Oleoyl Phenylalanine
Introduction
Section titled “Introduction”Oleoyl phenylalanine is a specific metabolite identified within the diverse chemical makeup of the human body, particularly detectable in human serum.[1]Chemically, it is a conjugate formed from oleic acid, a common monounsaturated fatty acid, and phenylalanine, an essential amino acid. Its presence and concentration in the body are indicative of complex metabolic processes, influenced by an individual’s genetics, diet, and overall physiological state. The study of such molecules, a field known as metabolomics, offers valuable insights into a person’s current health and biological functions.
Biological Basis
Section titled “Biological Basis”The synthesis and breakdown of oleoyl phenylalanine are governed by intricate metabolic pathways that intersect both lipid and amino acid metabolism. As a metabolite, it serves as a participant or product in various biochemical reactions essential for cellular function, energy regulation, and maintaining physiological balance. Its unique structure, combining a fatty acid and an amino acid, suggests potential roles in nutrient transport, cellular signaling, or as an intermediate in broader metabolic cycles. Understanding its precise metabolic context contributes to a clearer picture of human biochemistry.
Clinical Relevance
Section titled “Clinical Relevance”Oleoyl phenylalanine holds potential clinical relevance as a biomarker, reflecting an individual’s metabolic status. Its levels in serum can be influenced by a combination of genetic predispositions, environmental factors, and lifestyle choices. Genome-wide association studies (GWAS) frequently investigate metabolite profiles in human serum to identify genetic variants associated with variations in metabolite concentrations, including oleoyl phenylalanine.[1]Such genetic associations can provide crucial insights into disease mechanisms, identify potential risk factors for metabolic conditions, or serve as early indicators of health changes, thereby aiding in diagnostic and prognostic applications.
Social Importance
Section titled “Social Importance”The integration of metabolomics data, encompassing molecules like oleoyl phenylalanine, with an individual’s genetic information carries significant social implications for the advancement of personalized health. By unraveling how genetic factors influence an individual’s unique metabolic profile, it becomes possible to develop more precise and tailored approaches to healthcare and wellness. This can lead to highly individualized dietary recommendations, targeted preventive strategies, and the development of personalized therapeutic interventions, ultimately fostering a more proactive and effective approach to maintaining health and preventing disease.
Limitations
Section titled “Limitations”Methodological and Statistical Constraints
Section titled “Methodological and Statistical Constraints”Genetic association studies concerning metabolic traits like oleoyl phenylalanine are subject to several methodological and statistical limitations. Many studies acknowledge the need for larger samples to identify additional sequence variants and improve statistical power for gene discovery, suggesting that current findings may represent only a fraction of true genetic influences . Such variations in enzyme activity can lead to distinct metabolic profiles, impacting how various lipids and their derivatives are processed and utilized by the body, an area often explored through genome-wide association studies of metabolic traits.[1]
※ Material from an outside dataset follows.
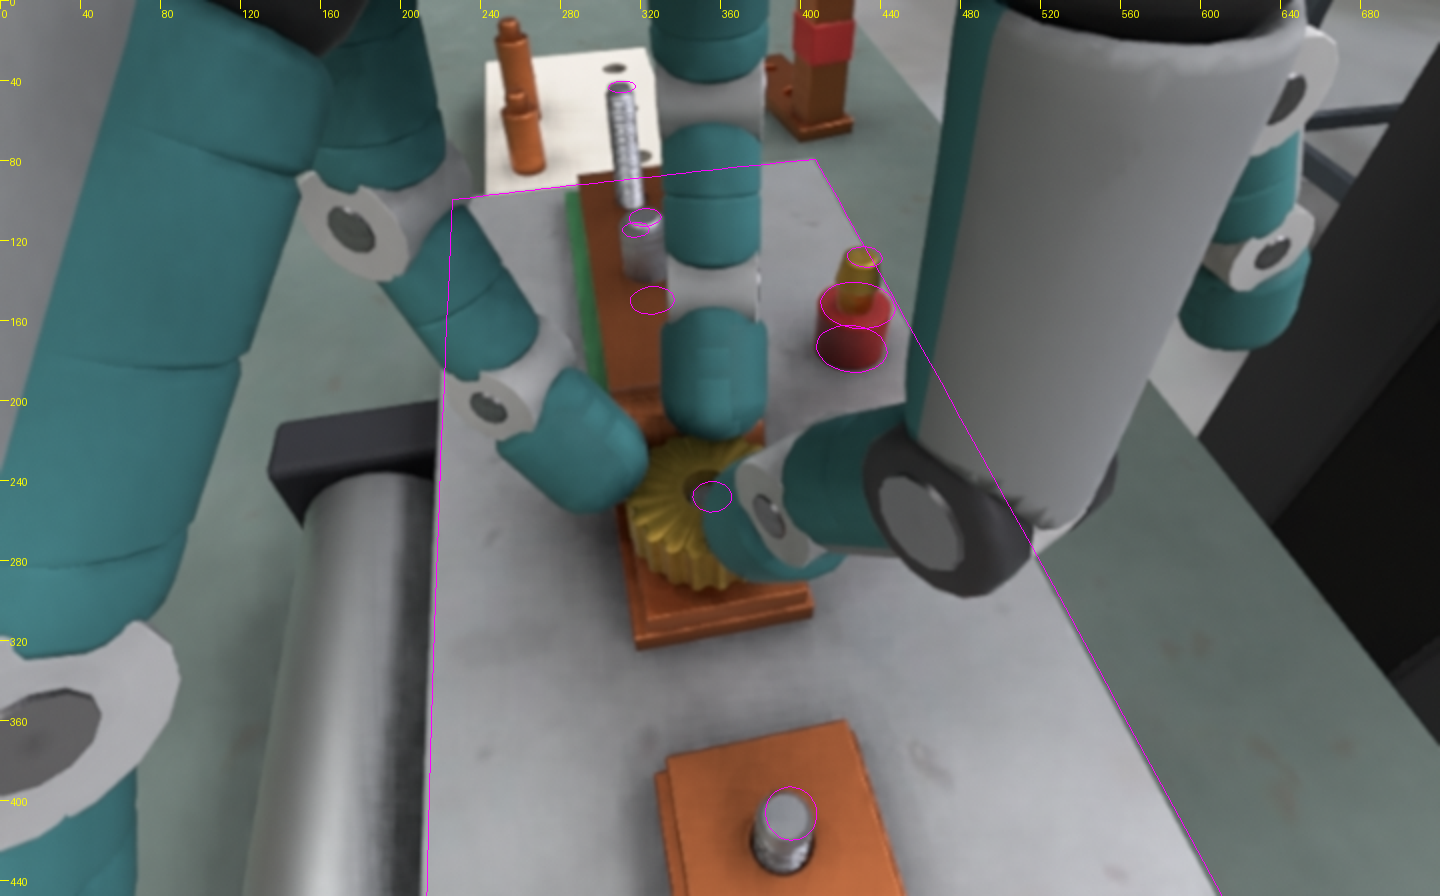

Closely related, _CYP4F36P_ is another gene within the Cytochrome P450 family 4F, often considered a pseudogene or a gene with less characterized function, but its presence in the same gene cluster suggests potential co-regulation or influence on the lipid metabolic pathways associated with _CYP4F2_. The *rs62107766 * variant could impact the expression levels of _CYP4F2_ or potentially influence the stability or activity of its protein product, leading to downstream effects on the cellular lipid landscape. Changes in these enzymatic activities can significantly alter the concentrations of various glycerophospholipids and fatty acid derivatives, as observed in studies exploring metabolic traits. [1] These shifts are fundamental to understanding individual metabolic differences and how genetic variations contribute to diverse physiological responses in lipid metabolism. [1]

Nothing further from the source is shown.